By Ellen Wayland-SmithAugust 9, 2016

Oneida: The Christian Utopia Where Contraception Was King
IN 1844, my great-great-great uncle, after watching his wife give birth to one live and four stillborn babies over the course of six years, decided he had had enough of Nature, red in tooth and claw. He resolved to begin practicing coitus reservatus, or intercourse without “crisis,” as the 19th-century euphemism phrased it. The self-control required was “not difficult,” he later reported happily of his sexual experiments. He noted, in addition, that his wife’s experience “was very satisfactory, as it had never been before.”

Male Continence, the official name under which my great-great-great uncle John Humphrey Noyes would later popularize his birth control technique, had its origins in the simple instinct to spare his wife further physical and emotional suffering. But in addition to being a conscientious husband, Noyes was also a self-styled prophet of Christ’s second coming who would go on to found a utopian commune in central New York, the Oneida Community. In heaven, Noyes surmised, riffing on a verse from Matthew, “they neither marry nor are given in marriage.” Instead, the resurrected saints were free to express their transcendent oneness through a communal sexual free-for-all. (Yes, Noyes believed in spirit sex.) Recreational, non-reproductive sex with multiple partners — including the strict observance of coitus reservatus — was the central sacrament around which social life at Oneida revolved.

Coitus reservatus stands as one of the first sustained experiments in contraception in American history, with the avowed aim of liberating women from their role as a “propagative drudge.” Over the 21-year span that it was in effect, from 1848–1869, Oneida’s practice of male continence governed the sex lives of up to 200 adults, and was remarkably effective at curbing “involuntary, unwholesome impregnation,” as the Oneida literature rather clinically referred to it. Sprung from the trap of serial pregnancy and childcare, Oneida women were suddenly free to investigate alternative identities outside the restricted roles of wife and mother. Yet the Oneida Community’s peculiar version of women’s lib was the outgrowth of a theology so off-putting and improbable that it has never fit neatly into standard narratives of the 19th-century feminist and birth control movements.

Oneida’s experiment in redefining gender roles coincided with the mainstream feminism of Elizabeth Cady Stanton and Lucretia Mott, among others, which culminated in the Seneca Falls Convention on the Rights of Women in July of 1848. The suffragists lobbied for women’s legal and political equality with men. Yet, as Linda Gordon has shown, these feminists never intended that equality with men should diminish a woman’s traditional duties as wife and mother. Rather, “[i]n arguing for the enlargement of [the] woman’s sphere, feminists envisaged combining motherhood with other activities, not rejecting motherhood.” Civil equality was meant to supplement and strengthen woman’s maternal destiny.

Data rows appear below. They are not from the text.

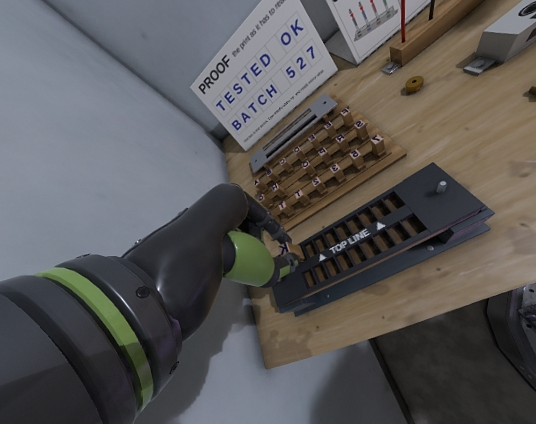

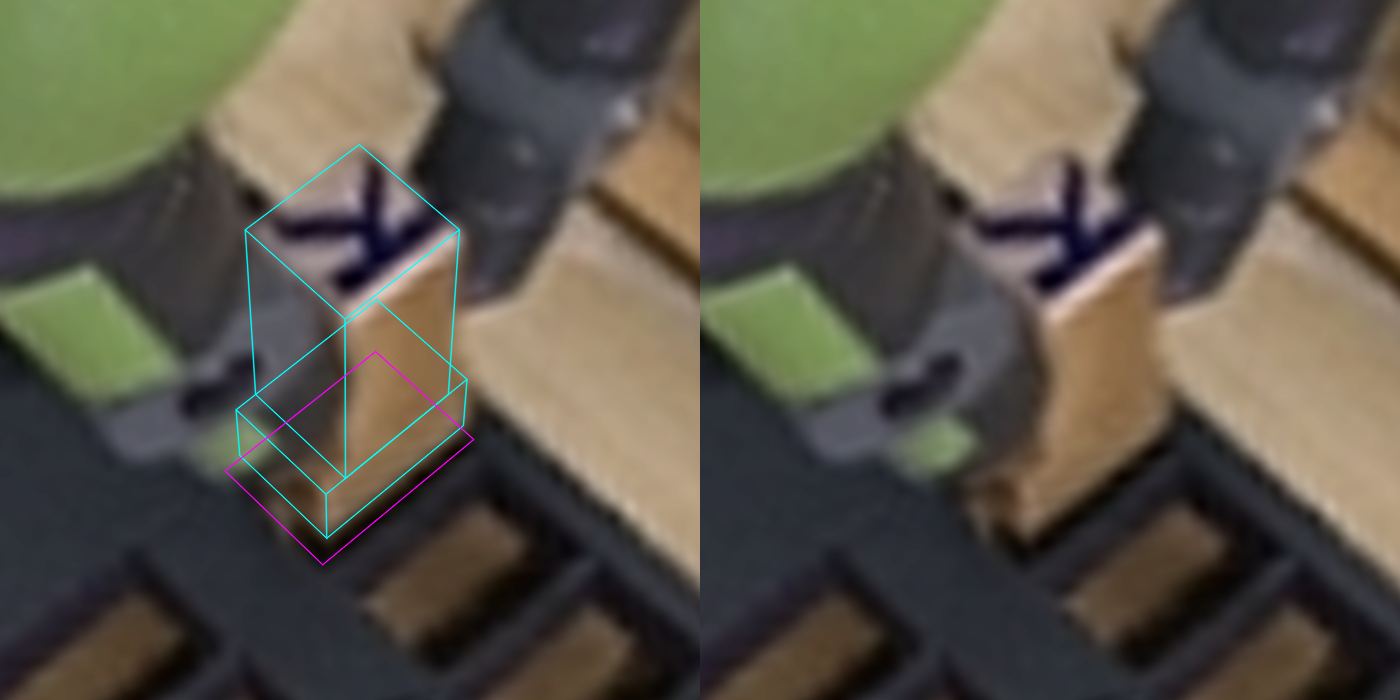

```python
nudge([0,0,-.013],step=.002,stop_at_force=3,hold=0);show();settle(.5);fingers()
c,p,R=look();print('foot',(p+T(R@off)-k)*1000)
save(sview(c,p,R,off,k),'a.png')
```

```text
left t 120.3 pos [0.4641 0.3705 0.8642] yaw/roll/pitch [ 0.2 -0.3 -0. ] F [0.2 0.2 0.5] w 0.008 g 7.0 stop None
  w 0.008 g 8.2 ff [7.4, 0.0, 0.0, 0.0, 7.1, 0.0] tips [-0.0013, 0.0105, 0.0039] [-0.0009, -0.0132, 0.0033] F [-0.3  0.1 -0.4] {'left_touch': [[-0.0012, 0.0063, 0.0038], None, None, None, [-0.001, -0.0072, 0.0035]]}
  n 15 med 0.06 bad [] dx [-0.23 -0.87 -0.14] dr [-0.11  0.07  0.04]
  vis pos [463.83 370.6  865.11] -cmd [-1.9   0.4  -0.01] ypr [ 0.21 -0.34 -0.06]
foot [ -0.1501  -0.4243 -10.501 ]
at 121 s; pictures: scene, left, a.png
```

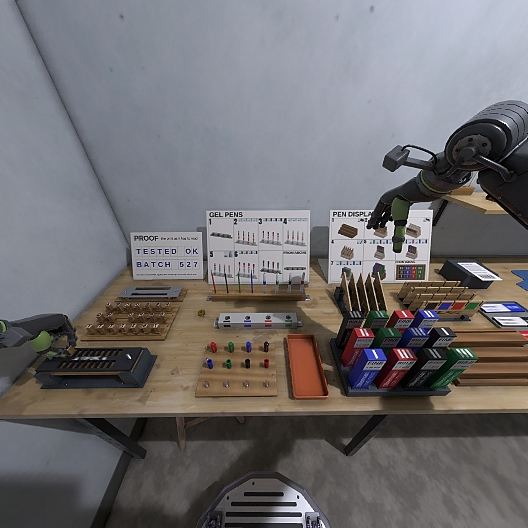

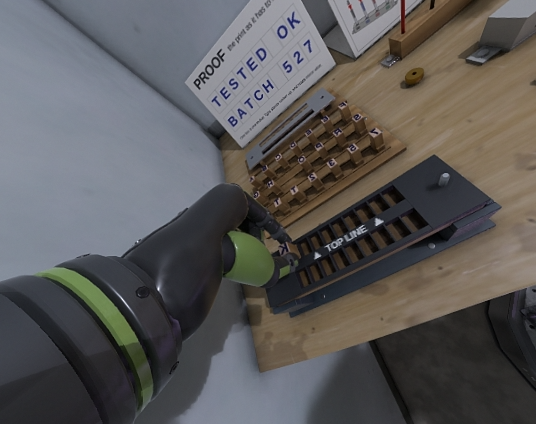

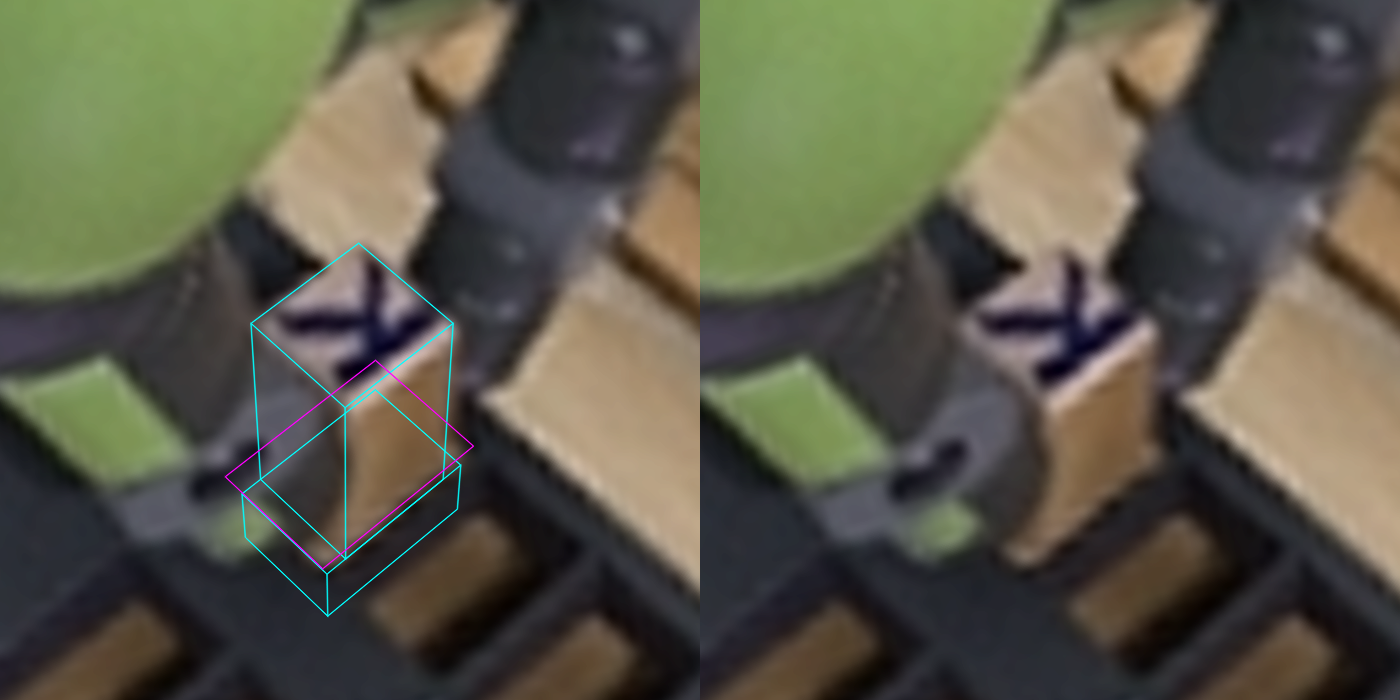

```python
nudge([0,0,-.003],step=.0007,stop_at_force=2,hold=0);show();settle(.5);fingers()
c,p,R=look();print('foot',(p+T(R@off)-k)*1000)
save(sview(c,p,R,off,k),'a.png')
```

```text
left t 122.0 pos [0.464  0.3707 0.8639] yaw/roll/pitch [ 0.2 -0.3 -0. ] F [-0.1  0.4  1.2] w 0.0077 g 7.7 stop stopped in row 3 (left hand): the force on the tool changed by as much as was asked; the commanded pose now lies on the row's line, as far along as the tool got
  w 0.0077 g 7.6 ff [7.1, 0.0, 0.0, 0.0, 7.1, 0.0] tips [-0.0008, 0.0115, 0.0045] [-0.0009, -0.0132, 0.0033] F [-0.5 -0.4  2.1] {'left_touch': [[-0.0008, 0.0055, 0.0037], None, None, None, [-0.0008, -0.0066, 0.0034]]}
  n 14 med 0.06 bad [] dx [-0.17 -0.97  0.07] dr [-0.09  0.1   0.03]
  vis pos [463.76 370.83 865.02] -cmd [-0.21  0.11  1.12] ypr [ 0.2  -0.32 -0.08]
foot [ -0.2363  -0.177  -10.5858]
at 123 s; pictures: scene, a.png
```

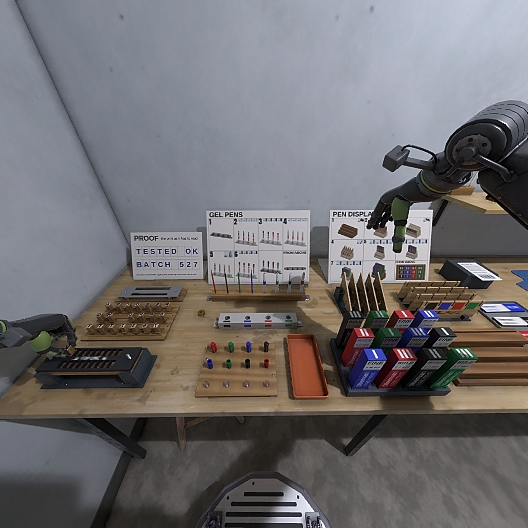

The 19th-century cult of motherhood casts a long shadow. Today, while American women enjoy (nominal) civil equality, it has proven trickier to escape from the snares of our maternal fixation. In her 2015 Harper’s essay, “The Mother of All Questions,” Rebecca Solnit ponders the disheartening frequency with which women professionals are asked, in public settings, to discuss their marital and/or reproductive status. From a request during a literary forum that she speculate on Virginia Woolf’s lack of offspring (aren’t we supposed to be talking about her art?), to one interviewer’s bald insistence that she justify her own decision to remain childless, Solnit exposes our engrained assumption that, “women should have children, and that a woman’s reproductive activities [are] naturally public business.”

It is the phenomenon that Robin Wasserman, in a recent essay on the exploding “girl” trend in film and literature, has identified as our cultural incapacity to imagine the state of womanhood otherwise than as an eclipse of self — including a sexual self — behind the roles of wife and mother (or grandmother). Reclaiming the “girl” label is a battle cry, a way for feminists to access the “unencumbered liberties of youth” that are assumed to disappear as women age. But rather than clinging to “girl,” Wasserman suggests, we need to “reclaim woman, acknowledge with language what we argue with manifestos: that womanhood can be its own liberated, self-interested state of mind.”

The Oneida communists, living in their theocratic cocoon “under the government of God” and breathlessly awaiting the Rapture, didn’t give two hoots about the civil rights of women as they were being debated by Stanton and her comrades in the secular world. What they did care about was releasing women from the assumption that bearing children and darning socks marked the outer limits of her capacities. One hundred and fifty years ago, the Oneida Community undertook a radical restructuring of the traditional nuclear family in the belief that a woman’s biology was definitively not her destiny. In testing this hypothesis, these renegade communards criticized an assumption about gender identity that went unexamined by contemporary feminist agitators — and that remains, all too often, unexamined still.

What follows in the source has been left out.